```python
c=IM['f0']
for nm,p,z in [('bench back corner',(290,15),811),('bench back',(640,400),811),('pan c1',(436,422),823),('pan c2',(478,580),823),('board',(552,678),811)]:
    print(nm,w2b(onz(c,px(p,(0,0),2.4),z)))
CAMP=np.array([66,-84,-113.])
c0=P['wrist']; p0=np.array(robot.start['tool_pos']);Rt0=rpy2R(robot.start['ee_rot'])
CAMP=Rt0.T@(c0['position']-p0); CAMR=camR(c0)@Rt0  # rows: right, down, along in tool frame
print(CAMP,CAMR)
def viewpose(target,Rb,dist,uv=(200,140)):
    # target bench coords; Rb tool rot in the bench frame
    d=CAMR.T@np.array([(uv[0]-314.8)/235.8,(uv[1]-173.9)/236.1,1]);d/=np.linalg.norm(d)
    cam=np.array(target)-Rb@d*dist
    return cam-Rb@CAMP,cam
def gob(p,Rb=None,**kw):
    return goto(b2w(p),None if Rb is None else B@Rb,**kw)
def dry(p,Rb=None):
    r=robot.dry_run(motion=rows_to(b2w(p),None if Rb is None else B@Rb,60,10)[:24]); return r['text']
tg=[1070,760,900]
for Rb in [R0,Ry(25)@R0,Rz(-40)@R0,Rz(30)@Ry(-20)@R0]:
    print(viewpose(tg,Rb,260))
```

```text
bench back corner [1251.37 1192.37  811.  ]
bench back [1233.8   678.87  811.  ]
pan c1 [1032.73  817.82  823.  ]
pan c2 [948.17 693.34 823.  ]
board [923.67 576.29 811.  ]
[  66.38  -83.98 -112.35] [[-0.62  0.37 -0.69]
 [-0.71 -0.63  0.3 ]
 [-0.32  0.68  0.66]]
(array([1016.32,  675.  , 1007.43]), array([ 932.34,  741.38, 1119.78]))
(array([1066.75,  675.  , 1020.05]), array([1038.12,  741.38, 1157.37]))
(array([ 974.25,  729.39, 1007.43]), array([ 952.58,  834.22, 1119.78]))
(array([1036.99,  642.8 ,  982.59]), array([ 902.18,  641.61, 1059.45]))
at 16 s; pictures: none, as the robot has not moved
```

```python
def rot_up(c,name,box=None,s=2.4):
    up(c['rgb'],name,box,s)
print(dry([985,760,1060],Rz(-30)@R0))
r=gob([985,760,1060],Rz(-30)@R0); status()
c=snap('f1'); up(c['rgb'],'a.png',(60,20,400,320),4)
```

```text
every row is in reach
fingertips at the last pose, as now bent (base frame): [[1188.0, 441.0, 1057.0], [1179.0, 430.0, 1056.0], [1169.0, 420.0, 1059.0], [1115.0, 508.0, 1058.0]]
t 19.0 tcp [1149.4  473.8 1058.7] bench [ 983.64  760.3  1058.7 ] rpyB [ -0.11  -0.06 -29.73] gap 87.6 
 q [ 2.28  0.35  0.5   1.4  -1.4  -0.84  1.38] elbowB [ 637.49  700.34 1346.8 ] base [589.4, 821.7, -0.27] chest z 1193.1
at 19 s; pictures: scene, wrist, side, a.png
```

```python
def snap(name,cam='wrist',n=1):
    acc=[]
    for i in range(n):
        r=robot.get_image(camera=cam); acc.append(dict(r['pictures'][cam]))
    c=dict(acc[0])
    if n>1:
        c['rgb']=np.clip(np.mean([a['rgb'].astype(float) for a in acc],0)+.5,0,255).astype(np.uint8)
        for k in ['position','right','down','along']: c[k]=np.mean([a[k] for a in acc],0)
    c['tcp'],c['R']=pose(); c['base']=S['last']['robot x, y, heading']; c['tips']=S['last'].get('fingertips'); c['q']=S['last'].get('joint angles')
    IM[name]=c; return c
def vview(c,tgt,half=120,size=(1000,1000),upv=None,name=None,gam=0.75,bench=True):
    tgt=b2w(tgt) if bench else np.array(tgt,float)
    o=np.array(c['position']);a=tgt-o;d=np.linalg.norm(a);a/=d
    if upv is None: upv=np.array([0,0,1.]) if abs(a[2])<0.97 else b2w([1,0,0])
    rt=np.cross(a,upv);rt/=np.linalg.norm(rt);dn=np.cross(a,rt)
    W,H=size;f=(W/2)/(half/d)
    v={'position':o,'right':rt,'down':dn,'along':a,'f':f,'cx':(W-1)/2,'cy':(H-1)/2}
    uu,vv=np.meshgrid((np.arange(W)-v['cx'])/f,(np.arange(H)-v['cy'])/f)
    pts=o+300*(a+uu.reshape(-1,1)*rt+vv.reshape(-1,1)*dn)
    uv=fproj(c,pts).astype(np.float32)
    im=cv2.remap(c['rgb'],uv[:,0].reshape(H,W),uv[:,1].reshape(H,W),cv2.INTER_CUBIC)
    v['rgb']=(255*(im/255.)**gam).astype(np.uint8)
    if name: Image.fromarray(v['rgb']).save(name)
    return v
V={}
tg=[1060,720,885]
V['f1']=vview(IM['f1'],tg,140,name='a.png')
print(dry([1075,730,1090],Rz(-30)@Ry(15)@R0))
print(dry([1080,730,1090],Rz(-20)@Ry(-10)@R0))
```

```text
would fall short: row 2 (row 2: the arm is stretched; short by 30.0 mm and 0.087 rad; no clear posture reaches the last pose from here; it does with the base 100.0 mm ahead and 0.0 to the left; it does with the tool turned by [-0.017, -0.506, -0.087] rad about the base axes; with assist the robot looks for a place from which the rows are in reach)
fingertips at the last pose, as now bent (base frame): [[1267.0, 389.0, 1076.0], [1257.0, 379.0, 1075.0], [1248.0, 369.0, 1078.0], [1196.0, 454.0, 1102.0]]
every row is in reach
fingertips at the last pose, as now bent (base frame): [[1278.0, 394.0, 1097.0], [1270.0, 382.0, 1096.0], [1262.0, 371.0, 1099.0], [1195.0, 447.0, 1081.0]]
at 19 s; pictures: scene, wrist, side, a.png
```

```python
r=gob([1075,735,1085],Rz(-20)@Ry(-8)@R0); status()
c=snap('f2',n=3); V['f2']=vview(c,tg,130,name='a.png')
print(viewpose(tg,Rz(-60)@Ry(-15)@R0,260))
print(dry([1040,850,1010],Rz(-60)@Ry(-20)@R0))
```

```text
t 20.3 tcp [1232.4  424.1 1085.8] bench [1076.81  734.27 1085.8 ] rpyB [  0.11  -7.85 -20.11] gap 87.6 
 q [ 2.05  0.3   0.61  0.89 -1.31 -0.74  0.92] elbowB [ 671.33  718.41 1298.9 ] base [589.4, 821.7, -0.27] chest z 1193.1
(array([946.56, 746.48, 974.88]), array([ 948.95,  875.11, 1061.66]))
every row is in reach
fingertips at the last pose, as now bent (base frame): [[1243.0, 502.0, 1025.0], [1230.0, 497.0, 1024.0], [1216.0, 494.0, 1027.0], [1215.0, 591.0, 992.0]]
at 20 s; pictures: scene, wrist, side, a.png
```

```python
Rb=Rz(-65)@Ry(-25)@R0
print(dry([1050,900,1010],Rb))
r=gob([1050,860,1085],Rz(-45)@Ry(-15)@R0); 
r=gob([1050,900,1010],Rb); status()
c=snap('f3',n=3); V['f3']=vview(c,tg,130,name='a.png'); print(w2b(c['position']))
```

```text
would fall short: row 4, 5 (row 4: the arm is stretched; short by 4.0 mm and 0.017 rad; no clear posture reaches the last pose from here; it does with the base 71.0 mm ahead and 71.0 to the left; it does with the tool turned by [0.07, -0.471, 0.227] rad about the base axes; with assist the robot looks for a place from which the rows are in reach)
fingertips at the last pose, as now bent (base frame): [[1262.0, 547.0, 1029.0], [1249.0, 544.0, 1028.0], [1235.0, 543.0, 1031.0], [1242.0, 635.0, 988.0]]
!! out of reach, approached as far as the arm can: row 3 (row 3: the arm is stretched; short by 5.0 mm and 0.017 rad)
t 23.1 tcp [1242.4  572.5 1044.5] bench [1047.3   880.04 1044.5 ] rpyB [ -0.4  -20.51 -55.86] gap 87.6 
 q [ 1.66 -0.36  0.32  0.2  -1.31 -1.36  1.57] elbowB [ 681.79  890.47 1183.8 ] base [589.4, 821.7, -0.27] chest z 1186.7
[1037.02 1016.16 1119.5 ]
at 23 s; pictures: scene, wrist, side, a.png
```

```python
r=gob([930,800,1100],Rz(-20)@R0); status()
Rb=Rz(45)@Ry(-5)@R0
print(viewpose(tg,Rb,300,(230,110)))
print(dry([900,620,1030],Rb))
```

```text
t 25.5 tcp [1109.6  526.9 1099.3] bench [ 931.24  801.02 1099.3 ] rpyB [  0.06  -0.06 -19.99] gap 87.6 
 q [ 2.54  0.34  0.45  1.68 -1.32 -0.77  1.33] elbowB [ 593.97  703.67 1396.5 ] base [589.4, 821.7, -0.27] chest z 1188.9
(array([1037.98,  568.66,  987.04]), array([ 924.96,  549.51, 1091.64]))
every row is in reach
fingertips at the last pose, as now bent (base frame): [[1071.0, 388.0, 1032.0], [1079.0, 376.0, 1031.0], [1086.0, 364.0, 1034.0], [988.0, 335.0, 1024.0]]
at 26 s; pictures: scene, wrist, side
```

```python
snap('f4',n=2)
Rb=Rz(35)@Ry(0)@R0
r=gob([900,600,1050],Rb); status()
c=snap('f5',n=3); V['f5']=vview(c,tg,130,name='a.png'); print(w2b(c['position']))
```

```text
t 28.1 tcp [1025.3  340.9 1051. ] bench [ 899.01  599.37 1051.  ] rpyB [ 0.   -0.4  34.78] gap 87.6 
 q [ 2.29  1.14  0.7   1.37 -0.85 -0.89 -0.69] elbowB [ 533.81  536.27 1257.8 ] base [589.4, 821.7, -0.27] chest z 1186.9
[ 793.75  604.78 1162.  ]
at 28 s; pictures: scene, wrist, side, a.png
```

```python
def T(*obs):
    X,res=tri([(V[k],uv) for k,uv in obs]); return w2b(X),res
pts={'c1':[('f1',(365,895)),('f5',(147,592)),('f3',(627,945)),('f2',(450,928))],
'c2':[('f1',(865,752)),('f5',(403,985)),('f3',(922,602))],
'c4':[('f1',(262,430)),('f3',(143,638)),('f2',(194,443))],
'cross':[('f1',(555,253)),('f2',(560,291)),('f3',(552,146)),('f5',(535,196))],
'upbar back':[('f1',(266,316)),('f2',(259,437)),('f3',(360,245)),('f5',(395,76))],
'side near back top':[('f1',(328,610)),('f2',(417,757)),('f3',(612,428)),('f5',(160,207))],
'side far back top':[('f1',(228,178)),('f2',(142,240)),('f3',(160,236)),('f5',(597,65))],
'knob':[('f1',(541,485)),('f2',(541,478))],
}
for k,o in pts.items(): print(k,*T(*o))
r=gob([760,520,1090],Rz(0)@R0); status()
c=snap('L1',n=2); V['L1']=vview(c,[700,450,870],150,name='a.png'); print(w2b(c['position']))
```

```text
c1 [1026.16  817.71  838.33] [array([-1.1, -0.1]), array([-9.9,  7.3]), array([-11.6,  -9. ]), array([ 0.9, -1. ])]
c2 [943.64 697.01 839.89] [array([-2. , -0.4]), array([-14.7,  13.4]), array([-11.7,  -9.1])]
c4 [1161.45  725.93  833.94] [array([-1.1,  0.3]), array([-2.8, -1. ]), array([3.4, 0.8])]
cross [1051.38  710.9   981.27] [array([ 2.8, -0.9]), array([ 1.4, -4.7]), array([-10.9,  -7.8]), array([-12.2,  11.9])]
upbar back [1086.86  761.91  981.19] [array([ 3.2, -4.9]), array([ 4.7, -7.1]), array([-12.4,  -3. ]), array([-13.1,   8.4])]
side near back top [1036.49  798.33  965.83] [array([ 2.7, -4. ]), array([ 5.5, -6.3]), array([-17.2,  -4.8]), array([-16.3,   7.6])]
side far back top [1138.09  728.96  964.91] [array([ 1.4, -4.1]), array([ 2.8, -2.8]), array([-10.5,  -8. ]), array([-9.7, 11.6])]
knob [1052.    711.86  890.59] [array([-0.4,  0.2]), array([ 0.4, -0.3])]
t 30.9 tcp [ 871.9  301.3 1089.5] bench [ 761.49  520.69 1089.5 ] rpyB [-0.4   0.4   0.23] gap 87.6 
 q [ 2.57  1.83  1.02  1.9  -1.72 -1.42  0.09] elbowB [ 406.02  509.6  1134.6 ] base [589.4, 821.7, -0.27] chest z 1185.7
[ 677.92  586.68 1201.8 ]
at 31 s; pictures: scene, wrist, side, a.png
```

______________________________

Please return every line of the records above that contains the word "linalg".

    d=CAMR.T@np.array([(uv[0]-314.8)/235.8,(uv[1]-173.9)/236.1,1]);d/=np.linalg.norm(d)
    o=np.array(c['position']);a=tgt-o;d=np.linalg.norm(a);a/=d
    rt=np.cross(a,upv);rt/=np.linalg.norm(rt);dn=np.cross(a,rt)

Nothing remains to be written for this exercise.